Девочка наклонилась к его уху и шепнула:

— Видите ли, дело в том, что у той дамы нет на лекарство…

— Бедняжка! И вы хотите ей дать?

— Осмелюсь предложить, чтобы дело бедной женщины, которой протежирует панна Ванда, было доложено на ближайшем заседании, — прервал пан Петр.

— Такого рода вопросы лучше всего разрешать, не откладывая, — сказал молчавший до сих пор Густав и открыл кошелек.

— И я так думаю! — поддержал его Дамазий. — Панна Ванда! Извольте взять в ручки поднос и устраивайте сбор.

Девочка так и сделала; для начала пан Дамазий положил три рубля, и вскоре поднос наполнился банковыми билетами.

Маленькая сборщица подошла к Густаву.

— Это от меня, — сказал он, кладя серебряную монету. — А это я даю от имени своего дядюшки, — добавил он, понизив голос, и положил десятирублевку.

Присутствующие переглянулись.

— Вы, сударь, должно быть, очень любите своего дядюшку? — прошептал Пёлунович.

— Я люблю его, как родную мать! — ответил Вольский.

Вандзя, увидев такую уйму денег, подаренную бедной больной, опустила уголки румяных губок, заморгала глазами, сперва медленно, потом все быстрей, наконец расплакалась и убежала.

Присутствующие встали.

— За здоровье хозяина и его внучки! — провозгласил кто-то.

— Да здравствуют! — грянули хором гости.

— Господа! Сердечно вам благодарен, — ответил старик, весь в поту, — и пью за здоровье нашего нового друга, пана Густава, который, должно быть, очень благородный человек.

— По плодам его узнаете дерево, — вставил пан Дамазий, — а дядюшку по племяннику. Да здравствуют!

Вольский кланялся, глубоко растроганный. Он хотел было сказать что-то, но вдруг умолк, словно впал в задумчивость. Он сидел напротив открытого окна и смотрел во мрак, заливающий пустырь. Было уже два часа ночи, и лишь в двух отдаленных окошках блестел свет.
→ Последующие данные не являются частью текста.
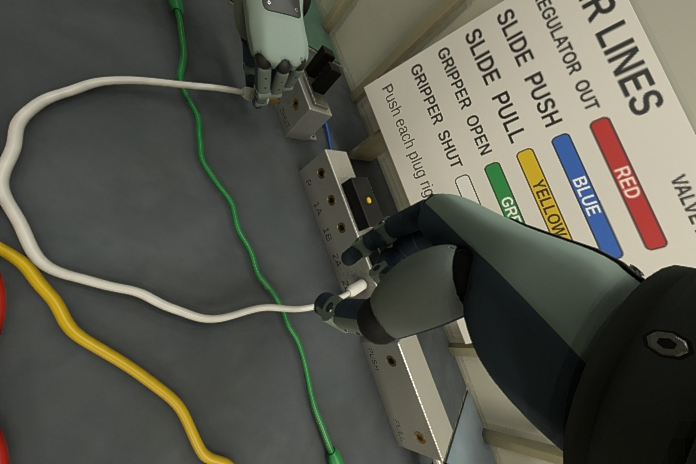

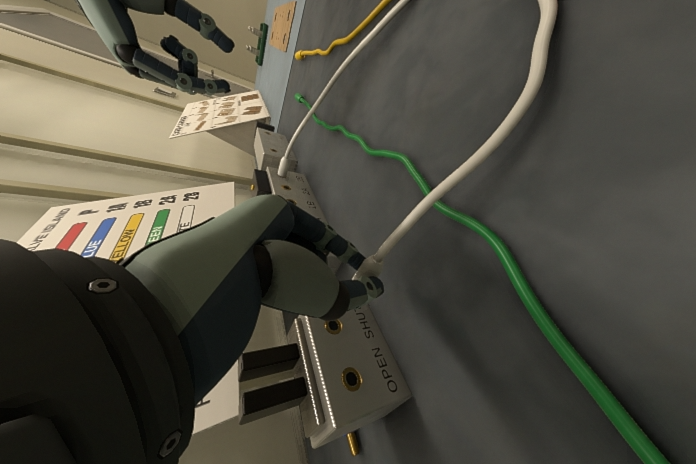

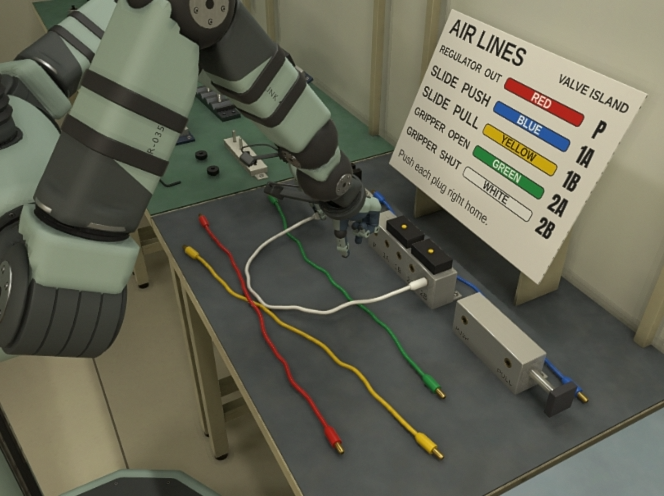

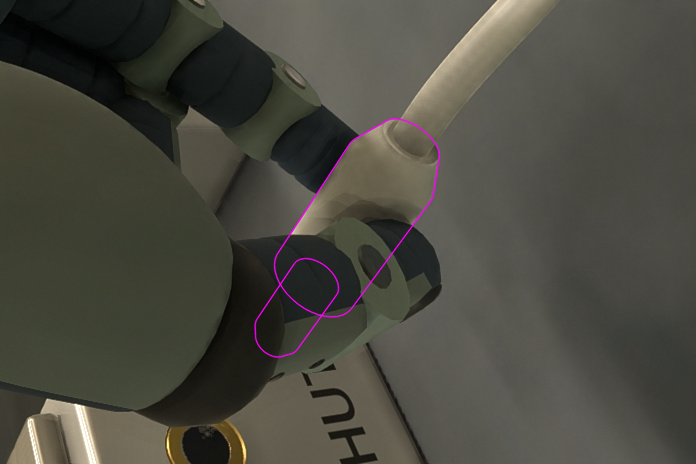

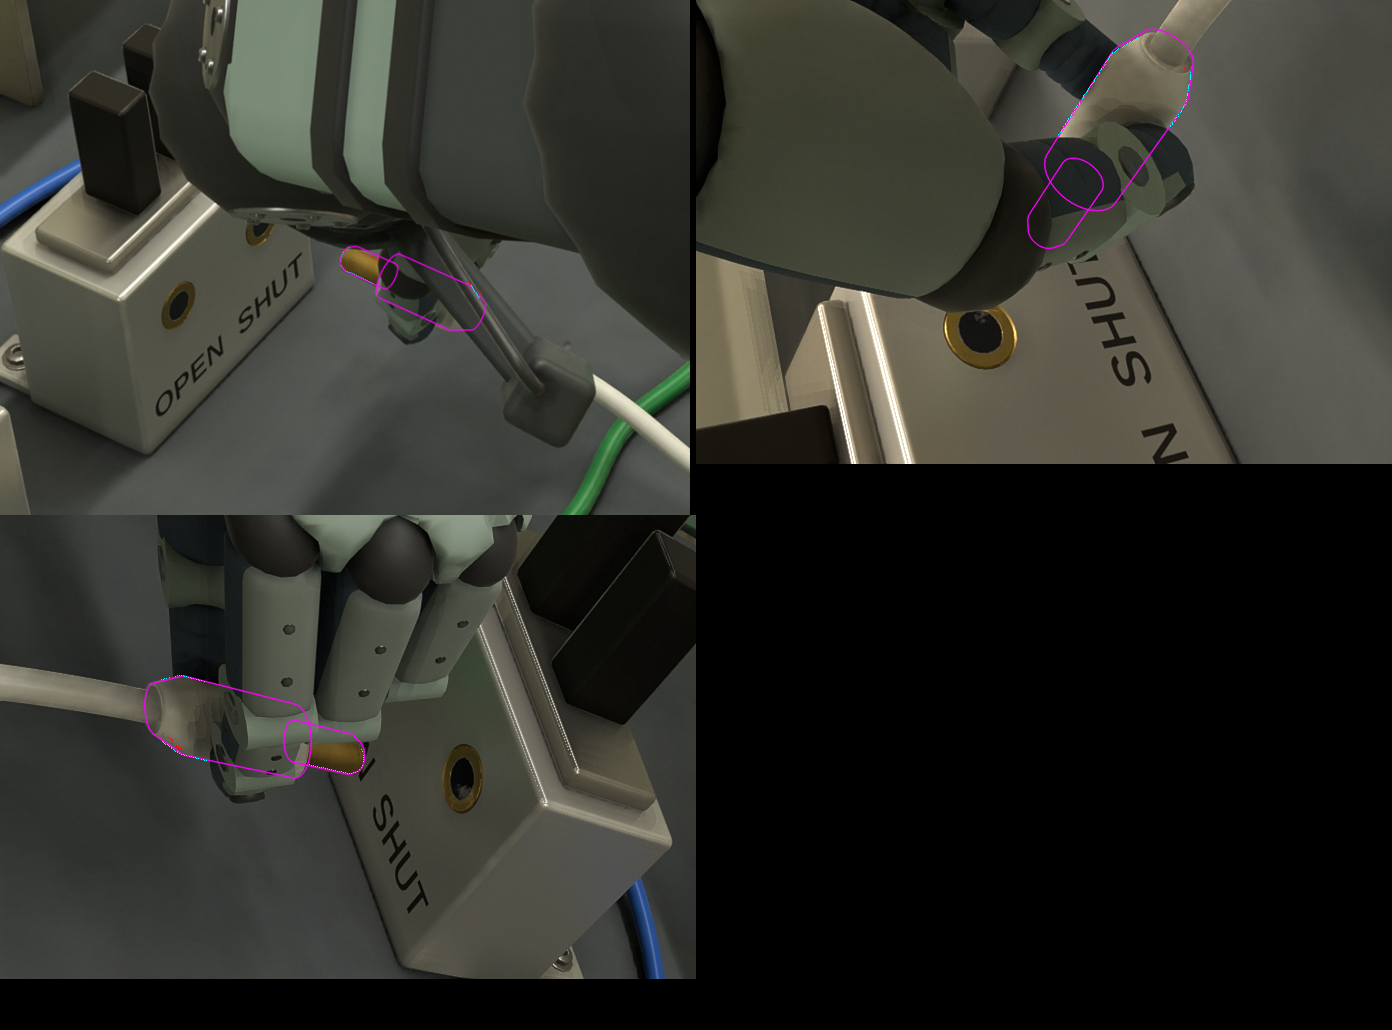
Вольскому казалось, что в одном он видит тень склонившейся над шитьем женщины, а в другом — тень склонившегося над каким-то станком мужчины.

Странное, неприятное чувство пронизало его при этом зрелище. Почему? — этого он не знал, равно как даже и не догадывался, что одна из двух неясных теней принадлежала Гоффу, другая — его дочери.

Тост, провозглашенный в честь пана Дамазия, привел Густава в себя.